Although Fire Emblem: Warriors was only briefly shown, it features familiar character models, and the classic battle animations the series is known for.

Fire Emblem: Echoes will also be fully voice acted, which for fans of Japanese games who enjoy hearing characters speak in English, this is big news.

Serious Fan Recognition

For a long time, Fire Emblem had a very small but loyal fanbase in the West. The series was exclusive to Japan until the 7th game, released for the Game Boy Advanced as Fire Emblem. Unfortunately, the games were never hot system sellers.

However, Fire Emblem: Awakening gave Nintendo a whole new perspective on its IP. The game sold more units than any game before it and was supposed to be the last game in the series. The success of Awakening prompted Nintendo to keep supporting its franchise.

With the Switch on the horizon, Nintendo is still releasing two Fire Emblem titles for the system that brought the series to popularity. Echoes - Shadows of Valentia is exclusive to the 3DS and Fire Emblem: Warriors will also be ported to the handheld. This is especially important because although the Switch will be Nintendo’s main focus very soon, it shows that they still care about the 3DS fans who might not switch to the new system so soon.

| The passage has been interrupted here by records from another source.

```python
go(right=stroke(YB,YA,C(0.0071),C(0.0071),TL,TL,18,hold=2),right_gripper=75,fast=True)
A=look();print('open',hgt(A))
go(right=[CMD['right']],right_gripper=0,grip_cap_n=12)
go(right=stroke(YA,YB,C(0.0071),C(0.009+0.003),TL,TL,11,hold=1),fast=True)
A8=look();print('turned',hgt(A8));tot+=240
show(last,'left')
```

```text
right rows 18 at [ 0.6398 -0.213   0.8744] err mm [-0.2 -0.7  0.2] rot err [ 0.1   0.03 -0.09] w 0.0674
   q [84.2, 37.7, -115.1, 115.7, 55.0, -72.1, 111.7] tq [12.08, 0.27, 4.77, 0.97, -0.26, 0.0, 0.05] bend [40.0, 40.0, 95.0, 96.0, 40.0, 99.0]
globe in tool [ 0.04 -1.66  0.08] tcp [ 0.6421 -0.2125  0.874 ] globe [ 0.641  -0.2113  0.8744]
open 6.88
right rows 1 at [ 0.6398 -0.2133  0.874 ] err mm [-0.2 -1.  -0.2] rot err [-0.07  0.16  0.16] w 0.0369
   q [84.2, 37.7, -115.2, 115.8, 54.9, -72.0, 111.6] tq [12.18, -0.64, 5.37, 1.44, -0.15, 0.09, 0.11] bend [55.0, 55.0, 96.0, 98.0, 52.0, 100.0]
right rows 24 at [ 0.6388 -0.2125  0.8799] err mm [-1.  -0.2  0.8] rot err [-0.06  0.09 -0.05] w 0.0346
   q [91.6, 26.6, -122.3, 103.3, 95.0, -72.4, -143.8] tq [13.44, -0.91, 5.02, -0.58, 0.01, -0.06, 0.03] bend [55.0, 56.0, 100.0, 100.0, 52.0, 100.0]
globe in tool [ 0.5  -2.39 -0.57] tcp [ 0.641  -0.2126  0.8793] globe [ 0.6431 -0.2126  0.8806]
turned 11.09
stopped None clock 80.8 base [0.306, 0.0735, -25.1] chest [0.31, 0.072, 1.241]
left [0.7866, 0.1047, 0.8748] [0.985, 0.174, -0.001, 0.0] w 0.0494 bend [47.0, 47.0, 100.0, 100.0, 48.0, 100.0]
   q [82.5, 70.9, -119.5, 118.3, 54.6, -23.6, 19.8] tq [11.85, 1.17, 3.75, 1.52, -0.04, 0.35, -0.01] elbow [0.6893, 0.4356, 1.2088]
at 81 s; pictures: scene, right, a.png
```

Echoes is especially heartfelt due to it being a remake. The game is based off Fire Emblem: Gaiden, released for the Famicom system in 1992. Nearly every Japanese Fire Emblem game has multiple fan translations, and Gaiden is generally considered the most offbeat game in the series, adding multiple features not included in later entries. Western fans have been waiting years for official releases of past Fire Emblem games.

Although Fire Emblem: Heroes is catered to a larger mass audience, Intelligent Systems made sure that its core fanbase is in control. They are giving fans the opportunity to pick which heroes from past games they want to be featured in it. This feature even includes official translations of all characters in the Japanese only games, and an official subtitle for the series’ western debut -- Fire Emblem: The Blazing Blade. Hopefully, after everyone picks Hector, we can move on to adding more beloved characters into the game.

The Bright Future of Fire Emblem

Fire Emblem has been around longer than most people think, and after seeing the recent Direct, we know it’s not going anywhere for a long time.

Releasing a mobile title isn’t meant to cater to Fire Emblem’s hardcore fans. Those fans will continue to buy new games as long as they keep coming out. However, Nintendo knows that simplifying games for mobile devices can draw new fans into their IP.

Pokemon GO was a cultural phenomenon, Super Mario Run was downloaded millions of times, and as long as people find out what Fire Emblem IS then the potential for a whole new audience is there. Out of all of Nintendo’s popular IPs, Fire Emblem is not one many people are familiar with. If fans enjoy the mobile title, then they might become interested in the more advanced games in the series.

Nintendo further expands this by branching into completely different types of games with its IP. Hyrule Warriors plays nothing like a traditional Zelda game, but it was a game that fans of either series could enjoy, and helped expand the interest in both franchises. Fire Emblem Warriors is geared to do the same and shows that the series is not exclusive to strategy RPG games.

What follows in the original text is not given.